= Gujarat LGBTQ Pride =

LGBTQ event in Gujarat, India

LGBT Pride marches have been held in the Indian state of Gujarat in various cities since 2013. The first LGBT pride march was held in Surat on 6 October 2013. Since then, pride march in the state has been held in Ahmedabad and Vadodara.

== History ==

=== 2013 ===
The first pride march in Gujarat was held in Surat on 6 October 2013. The march was organised by LGBT activist Swagat Shah. Over 150 participants from across Gujarat and Mumbai took part. The march started from New Civil Court and ended at Kargil Chowk. On 1 December, a 2nd pride march was held in Ahmedabad. The march started from IT building at and ended at Gandhi Ashram. Ahmedabad mayor Meenaxiben Patel was the chief guest and flagged off the march. Participants included school students, students from IIMA and parents of LGBTQ people. Manvendra Singh Gohil did not participate in the pride and said one should not be aping the West.

=== 2014 ===
In 2014, pride march was organised in Vadodara city on 30 November from Genda Circle to Chakli circle. On 29 November, ‘Best of Kashish’ - a movie package of the best films screened at the Kashish Mumbai International Queer Film Festival- were screened, followed by dance, music and other art performances showcasing local talent of Vadodara at Swastik Auditorium at Ellora Park area . Another march was held in Ahmedabad on 1 December from Bata House to Income Tax Circle. Over 300 people took part in the 2nd pride held in Ahmedabad.

=== 2018 ===
Pride March was held in Ahmedabad after a gap of 4 years on 24 February. The march began from Kanoria Centre for Arts and ended at Darpana Academy of Performing Arts and was attended by 200 people. A queer conference titled Sambandh too was organised a day before the march.

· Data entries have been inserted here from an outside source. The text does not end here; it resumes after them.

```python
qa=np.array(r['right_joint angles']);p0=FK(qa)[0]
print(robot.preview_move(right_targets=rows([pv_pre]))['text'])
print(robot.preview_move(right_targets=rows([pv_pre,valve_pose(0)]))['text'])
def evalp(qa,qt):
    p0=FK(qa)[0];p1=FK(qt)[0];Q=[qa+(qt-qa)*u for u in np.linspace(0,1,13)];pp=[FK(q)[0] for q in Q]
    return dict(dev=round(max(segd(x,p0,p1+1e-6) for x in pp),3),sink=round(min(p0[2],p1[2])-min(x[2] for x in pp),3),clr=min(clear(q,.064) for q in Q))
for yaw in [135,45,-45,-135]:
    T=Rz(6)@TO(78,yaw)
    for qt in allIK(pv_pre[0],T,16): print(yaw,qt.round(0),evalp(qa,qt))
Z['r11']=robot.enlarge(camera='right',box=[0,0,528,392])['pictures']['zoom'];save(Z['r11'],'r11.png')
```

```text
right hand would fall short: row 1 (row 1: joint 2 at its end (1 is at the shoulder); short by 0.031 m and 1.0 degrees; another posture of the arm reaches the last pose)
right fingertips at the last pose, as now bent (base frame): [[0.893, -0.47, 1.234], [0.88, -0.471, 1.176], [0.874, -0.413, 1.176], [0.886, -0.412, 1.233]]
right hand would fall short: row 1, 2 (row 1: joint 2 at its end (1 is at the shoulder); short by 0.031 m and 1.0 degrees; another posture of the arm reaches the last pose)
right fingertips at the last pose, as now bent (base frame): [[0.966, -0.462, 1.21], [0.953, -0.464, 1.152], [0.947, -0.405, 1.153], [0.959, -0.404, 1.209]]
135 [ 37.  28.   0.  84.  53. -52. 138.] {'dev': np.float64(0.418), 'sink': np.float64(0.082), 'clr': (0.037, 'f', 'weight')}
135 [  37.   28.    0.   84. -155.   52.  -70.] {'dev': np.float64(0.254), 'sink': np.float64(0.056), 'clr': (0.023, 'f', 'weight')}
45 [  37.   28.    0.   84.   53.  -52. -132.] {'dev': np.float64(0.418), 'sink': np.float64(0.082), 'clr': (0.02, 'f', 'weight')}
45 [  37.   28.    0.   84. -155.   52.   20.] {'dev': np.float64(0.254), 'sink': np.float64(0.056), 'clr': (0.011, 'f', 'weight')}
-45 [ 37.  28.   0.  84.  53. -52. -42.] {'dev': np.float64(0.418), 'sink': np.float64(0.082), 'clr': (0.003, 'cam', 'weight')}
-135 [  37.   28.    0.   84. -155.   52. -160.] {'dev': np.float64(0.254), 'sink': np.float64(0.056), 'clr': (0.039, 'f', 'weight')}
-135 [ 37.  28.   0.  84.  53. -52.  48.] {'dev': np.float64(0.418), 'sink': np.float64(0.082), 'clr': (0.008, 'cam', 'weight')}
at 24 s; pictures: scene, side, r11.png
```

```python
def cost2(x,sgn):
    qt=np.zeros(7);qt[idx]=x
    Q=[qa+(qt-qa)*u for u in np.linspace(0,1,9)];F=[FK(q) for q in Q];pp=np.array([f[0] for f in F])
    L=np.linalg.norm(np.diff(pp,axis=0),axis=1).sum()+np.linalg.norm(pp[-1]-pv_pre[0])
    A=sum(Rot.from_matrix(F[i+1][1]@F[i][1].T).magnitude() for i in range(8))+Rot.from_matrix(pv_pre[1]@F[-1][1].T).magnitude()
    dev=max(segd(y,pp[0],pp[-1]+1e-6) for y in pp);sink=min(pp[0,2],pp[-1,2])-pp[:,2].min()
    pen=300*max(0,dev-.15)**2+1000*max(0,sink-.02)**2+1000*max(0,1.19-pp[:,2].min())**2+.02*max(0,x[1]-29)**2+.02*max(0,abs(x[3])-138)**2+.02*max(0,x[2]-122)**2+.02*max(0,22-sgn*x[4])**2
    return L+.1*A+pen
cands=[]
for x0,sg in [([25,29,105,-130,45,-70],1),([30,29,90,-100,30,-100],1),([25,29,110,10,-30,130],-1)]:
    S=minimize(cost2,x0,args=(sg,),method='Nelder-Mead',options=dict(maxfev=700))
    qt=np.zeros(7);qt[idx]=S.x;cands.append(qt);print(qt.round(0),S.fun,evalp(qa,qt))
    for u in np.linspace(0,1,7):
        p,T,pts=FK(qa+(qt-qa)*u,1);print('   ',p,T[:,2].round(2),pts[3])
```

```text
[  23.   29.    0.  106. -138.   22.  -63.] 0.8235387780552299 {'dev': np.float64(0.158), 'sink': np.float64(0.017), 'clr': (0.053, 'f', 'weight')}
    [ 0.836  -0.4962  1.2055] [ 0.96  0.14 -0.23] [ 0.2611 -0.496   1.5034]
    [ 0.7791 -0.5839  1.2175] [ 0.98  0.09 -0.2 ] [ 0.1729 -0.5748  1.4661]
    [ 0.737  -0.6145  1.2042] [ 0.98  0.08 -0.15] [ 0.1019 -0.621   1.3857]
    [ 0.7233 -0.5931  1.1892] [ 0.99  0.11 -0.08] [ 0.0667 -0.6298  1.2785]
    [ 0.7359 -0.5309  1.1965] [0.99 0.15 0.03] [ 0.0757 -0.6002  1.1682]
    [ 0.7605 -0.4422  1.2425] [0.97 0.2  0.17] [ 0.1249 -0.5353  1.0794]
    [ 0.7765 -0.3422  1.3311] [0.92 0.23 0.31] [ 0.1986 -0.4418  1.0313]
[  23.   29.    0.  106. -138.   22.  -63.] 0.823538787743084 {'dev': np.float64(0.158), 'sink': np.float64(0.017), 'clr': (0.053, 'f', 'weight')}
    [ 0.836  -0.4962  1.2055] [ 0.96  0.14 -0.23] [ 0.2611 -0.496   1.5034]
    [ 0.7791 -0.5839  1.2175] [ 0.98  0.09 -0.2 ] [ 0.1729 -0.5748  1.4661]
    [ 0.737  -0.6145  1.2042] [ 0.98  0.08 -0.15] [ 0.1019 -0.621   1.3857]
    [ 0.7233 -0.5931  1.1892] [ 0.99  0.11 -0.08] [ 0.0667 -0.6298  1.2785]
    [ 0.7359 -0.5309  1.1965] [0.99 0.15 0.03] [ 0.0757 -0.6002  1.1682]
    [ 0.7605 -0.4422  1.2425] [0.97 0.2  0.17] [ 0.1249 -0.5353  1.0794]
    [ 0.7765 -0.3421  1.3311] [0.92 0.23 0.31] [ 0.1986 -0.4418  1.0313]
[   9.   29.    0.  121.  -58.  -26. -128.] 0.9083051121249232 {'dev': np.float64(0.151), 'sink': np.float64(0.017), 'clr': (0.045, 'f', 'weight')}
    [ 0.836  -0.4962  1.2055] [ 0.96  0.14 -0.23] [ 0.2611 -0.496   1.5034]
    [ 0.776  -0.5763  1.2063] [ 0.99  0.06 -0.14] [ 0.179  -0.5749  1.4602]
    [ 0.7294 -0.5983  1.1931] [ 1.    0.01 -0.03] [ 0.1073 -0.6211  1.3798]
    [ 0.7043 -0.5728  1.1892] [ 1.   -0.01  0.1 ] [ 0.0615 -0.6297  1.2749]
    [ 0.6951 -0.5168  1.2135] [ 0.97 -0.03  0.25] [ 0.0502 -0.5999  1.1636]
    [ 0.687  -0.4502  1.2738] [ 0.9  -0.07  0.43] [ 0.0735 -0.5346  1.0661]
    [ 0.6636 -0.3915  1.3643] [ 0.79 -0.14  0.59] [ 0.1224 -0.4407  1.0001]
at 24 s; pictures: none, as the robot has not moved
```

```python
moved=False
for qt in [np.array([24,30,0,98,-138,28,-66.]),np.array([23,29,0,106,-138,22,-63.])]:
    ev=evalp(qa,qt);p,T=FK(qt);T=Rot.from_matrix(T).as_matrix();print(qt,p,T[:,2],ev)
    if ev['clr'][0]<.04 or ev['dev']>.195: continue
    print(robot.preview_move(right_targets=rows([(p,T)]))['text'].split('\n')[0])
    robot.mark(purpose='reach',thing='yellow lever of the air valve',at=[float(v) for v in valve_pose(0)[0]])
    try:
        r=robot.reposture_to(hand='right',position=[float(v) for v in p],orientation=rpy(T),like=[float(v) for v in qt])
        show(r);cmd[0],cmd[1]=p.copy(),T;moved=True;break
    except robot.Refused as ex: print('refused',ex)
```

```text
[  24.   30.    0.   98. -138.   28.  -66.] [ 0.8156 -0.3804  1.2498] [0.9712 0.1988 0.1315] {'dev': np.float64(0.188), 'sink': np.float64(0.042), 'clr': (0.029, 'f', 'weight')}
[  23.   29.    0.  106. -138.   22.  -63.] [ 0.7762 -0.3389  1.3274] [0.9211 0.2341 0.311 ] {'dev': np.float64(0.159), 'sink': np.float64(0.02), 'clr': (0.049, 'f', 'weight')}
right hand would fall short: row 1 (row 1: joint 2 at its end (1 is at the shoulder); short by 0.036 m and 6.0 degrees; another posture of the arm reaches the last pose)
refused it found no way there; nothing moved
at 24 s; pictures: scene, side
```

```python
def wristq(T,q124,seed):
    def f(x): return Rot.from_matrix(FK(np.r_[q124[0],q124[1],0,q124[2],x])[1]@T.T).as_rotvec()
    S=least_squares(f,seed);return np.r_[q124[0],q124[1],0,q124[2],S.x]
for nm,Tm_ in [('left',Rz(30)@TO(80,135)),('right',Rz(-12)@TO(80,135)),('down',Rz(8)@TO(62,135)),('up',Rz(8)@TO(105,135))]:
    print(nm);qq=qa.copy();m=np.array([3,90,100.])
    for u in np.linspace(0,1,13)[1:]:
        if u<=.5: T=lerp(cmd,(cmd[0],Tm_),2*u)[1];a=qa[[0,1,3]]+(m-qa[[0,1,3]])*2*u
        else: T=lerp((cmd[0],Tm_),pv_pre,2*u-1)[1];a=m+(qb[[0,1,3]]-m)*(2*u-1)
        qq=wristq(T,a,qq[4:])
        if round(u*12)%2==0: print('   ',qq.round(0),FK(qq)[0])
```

The city of Vadodara held a pride march under the banner Vadodara Samman Yatra on 1 July. The march started from Dairy Den Circle and culminated at Yog Niketan.

=== 2019 ===
In 2019, Ahmedabad pride March was held on 24 February from Ankur Char Rasta to the Darpana Academy. A panel discussion SamBandh: Dissident sketches were held as part of the pride celebration.

=== 2020 ===
In 2020, Gandhinagar city celebrated its first pride parade on February 10. It was held at the Tibetan Market ground in Sector 6. Due to Covid pandemic, Pride month celebrations were restricted in the State. However, Virtual pride celebration Global Pride was hosted, one of whose organizers was Manvendra Singh Gohil.

=== 2022 ===
The Gandhinagar Pride Parade was organised by the Gandhinagar Queer Pride Foundation on September 25, 2022, at Satyagrah Chavni in Gandhinagar. The parade also had two auto-rikshaw services for people who can't walk. The first drag show in the state also happened. The parade was also live streamed on OTT platform EORTV.

=== 2023 ===
In 2023, pride march happened in Vadodara, organized by Lakshya Trust and in Gandhinagar. In Gandhinagar, as a part of this, Queer Mela was conducted to empower LGBTQ+ entrepreneurs; a play called ‘Dang’s Oral Folklore: The Tale of Kanasari’ was performed by P S Chari and his group; Wildlife photography exhibition was conducted and animated film were also screened.

=== 2024 ===
In 2024, LGBT March happened in Surat and Ahmedabad. The members of Sweekar - the Rainbow Parents, group for parents of LGBTQ Children also attended.

=== 2025 ===
In 2025, the pride march was held in Vadodara. It was organised by Lakshya Trust and Queerabad.